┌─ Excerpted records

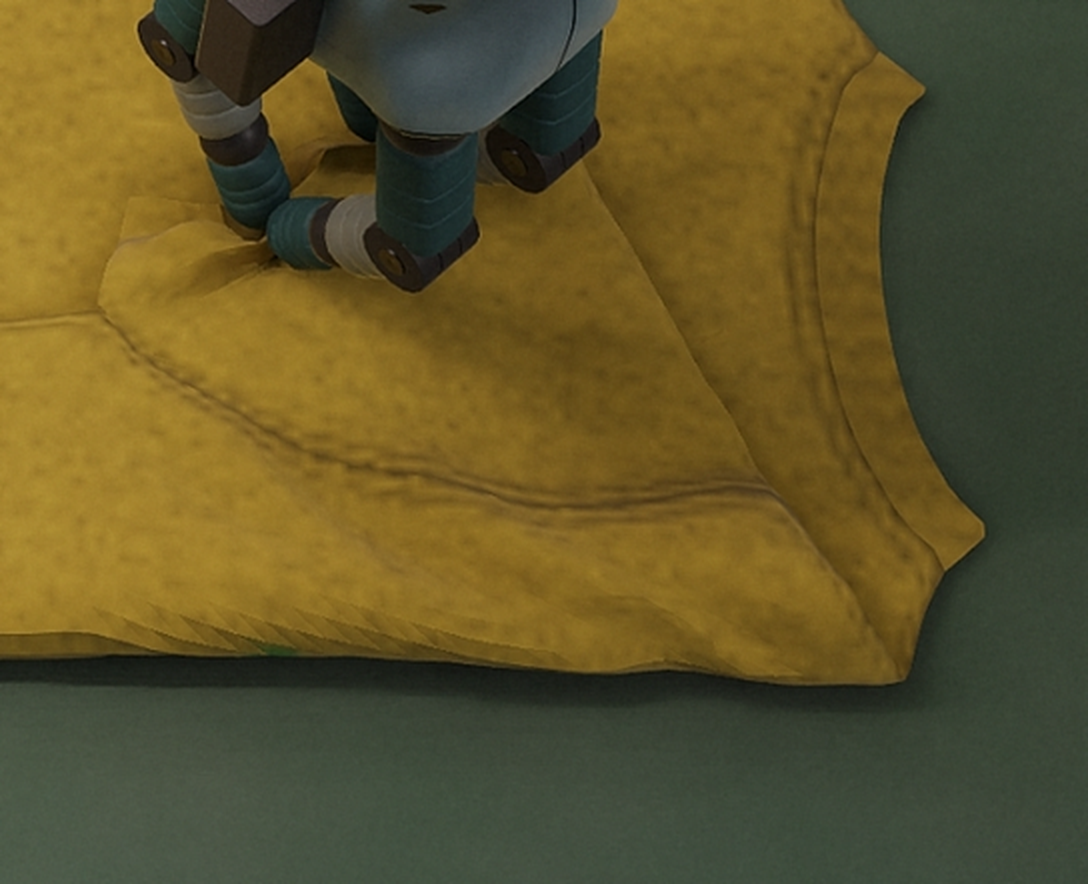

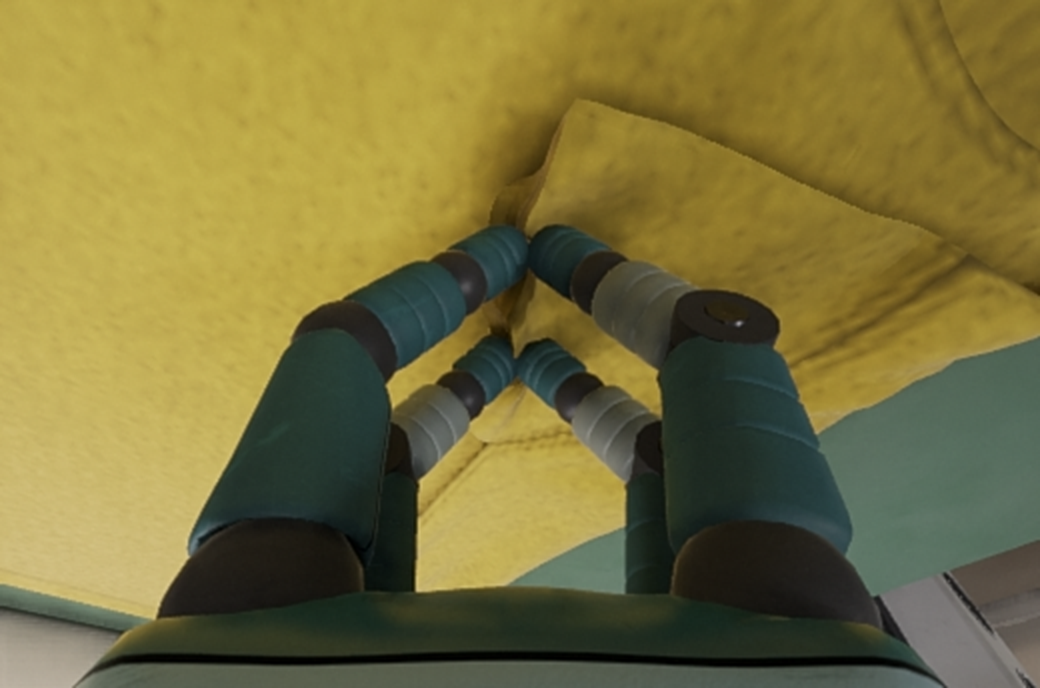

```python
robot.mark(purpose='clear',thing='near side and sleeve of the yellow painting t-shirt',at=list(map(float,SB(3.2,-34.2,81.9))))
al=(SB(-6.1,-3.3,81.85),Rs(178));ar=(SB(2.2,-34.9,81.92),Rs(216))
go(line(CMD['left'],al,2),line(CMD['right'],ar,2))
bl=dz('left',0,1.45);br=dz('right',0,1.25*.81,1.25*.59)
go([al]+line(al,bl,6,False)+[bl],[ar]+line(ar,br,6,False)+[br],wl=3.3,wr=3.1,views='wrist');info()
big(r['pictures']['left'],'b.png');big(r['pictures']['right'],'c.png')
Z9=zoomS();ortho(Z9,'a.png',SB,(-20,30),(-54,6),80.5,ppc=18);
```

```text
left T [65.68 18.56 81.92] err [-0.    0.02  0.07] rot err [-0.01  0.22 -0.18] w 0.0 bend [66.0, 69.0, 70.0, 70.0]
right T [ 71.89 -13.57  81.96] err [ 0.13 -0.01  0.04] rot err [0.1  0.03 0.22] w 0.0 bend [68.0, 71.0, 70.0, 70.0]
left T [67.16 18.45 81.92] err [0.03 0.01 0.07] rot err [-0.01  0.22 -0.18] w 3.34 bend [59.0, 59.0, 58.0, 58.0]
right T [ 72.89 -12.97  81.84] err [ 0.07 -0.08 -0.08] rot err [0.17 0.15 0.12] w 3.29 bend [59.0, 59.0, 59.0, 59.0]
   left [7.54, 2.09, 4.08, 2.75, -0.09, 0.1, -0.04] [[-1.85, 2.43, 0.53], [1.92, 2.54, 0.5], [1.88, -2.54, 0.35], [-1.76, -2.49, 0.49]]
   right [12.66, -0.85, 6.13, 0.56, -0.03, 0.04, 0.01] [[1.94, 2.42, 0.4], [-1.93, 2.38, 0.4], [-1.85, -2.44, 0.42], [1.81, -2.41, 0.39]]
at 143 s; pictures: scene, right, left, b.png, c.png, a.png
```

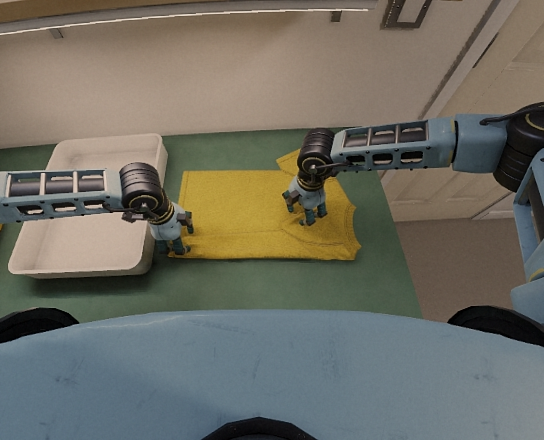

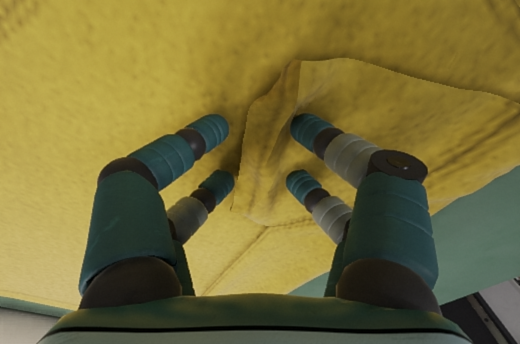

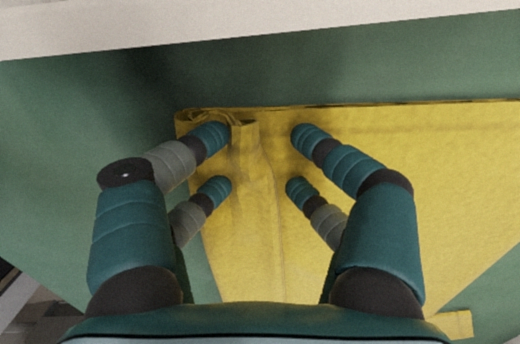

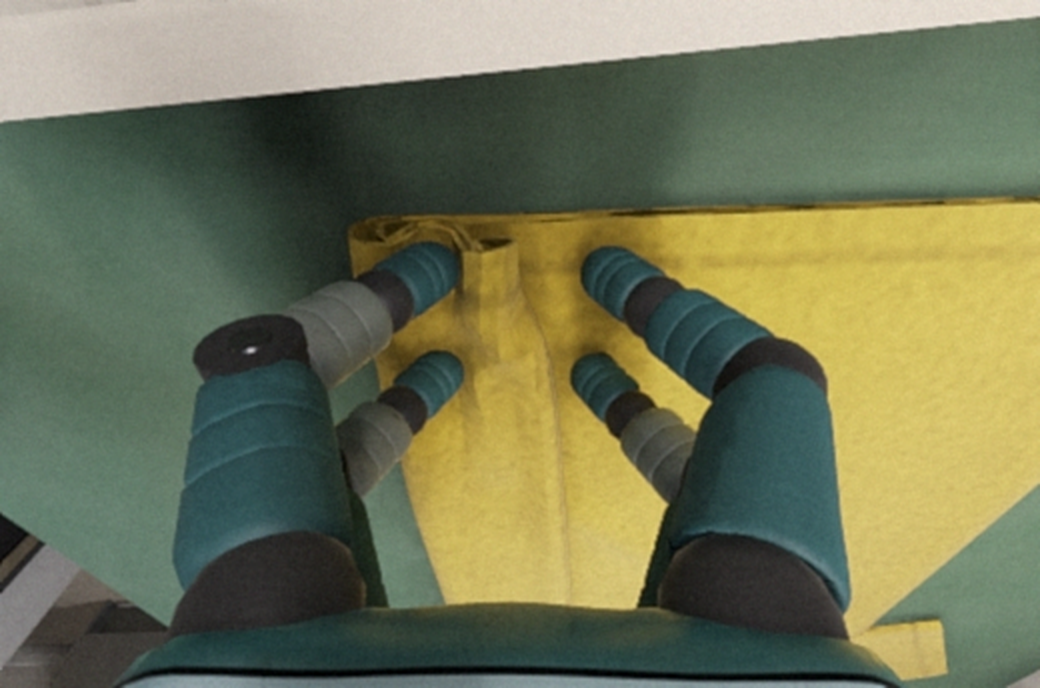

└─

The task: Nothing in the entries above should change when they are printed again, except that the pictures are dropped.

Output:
```python
robot.mark(purpose='clear',thing='near side and sleeve of the yellow painting t-shirt',at=list(map(float,SB(3.2,-34.2,81.9))))
al=(SB(-6.1,-3.3,81.85),Rs(178));ar=(SB(2.2,-34.9,81.92),Rs(216))
go(line(CMD['left'],al,2),line(CMD['right'],ar,2))
bl=dz('left',0,1.45);br=dz('right',0,1.25*.81,1.25*.59)
go([al]+line(al,bl,6,False)+[bl],[ar]+line(ar,br,6,False)+[br],wl=3.3,wr=3.1,views='wrist');info()
big(r['pictures']['left'],'b.png');big(r['pictures']['right'],'c.png')
Z9=zoomS();ortho(Z9,'a.png',SB,(-20,30),(-54,6),80.5,ppc=18);
```

```text
left T [65.68 18.56 81.92] err [-0.    0.02  0.07] rot err [-0.01  0.22 -0.18] w 0.0 bend [66.0, 69.0, 70.0, 70.0]
right T [ 71.89 -13.57  81.96] err [ 0.13 -0.01  0.04] rot err [0.1  0.03 0.22] w 0.0 bend [68.0, 71.0, 70.0, 70.0]
left T [67.16 18.45 81.92] err [0.03 0.01 0.07] rot err [-0.01  0.22 -0.18] w 3.34 bend [59.0, 59.0, 58.0, 58.0]
right T [ 72.89 -12.97  81.84] err [ 0.07 -0.08 -0.08] rot err [0.17 0.15 0.12] w 3.29 bend [59.0, 59.0, 59.0, 59.0]
   left [7.54, 2.09, 4.08, 2.75, -0.09, 0.1, -0.04] [[-1.85, 2.43, 0.53], [1.92, 2.54, 0.5], [1.88, -2.54, 0.35], [-1.76, -2.49, 0.49]]
   right [12.66, -0.85, 6.13, 0.56, -0.03, 0.04, 0.01] [[1.94, 2.42, 0.4], [-1.93, 2.38, 0.4], [-1.85, -2.44, 0.42], [1.81, -2.41, 0.39]]
at 143 s; pictures: scene, right, left, b.png, c.png, a.png
```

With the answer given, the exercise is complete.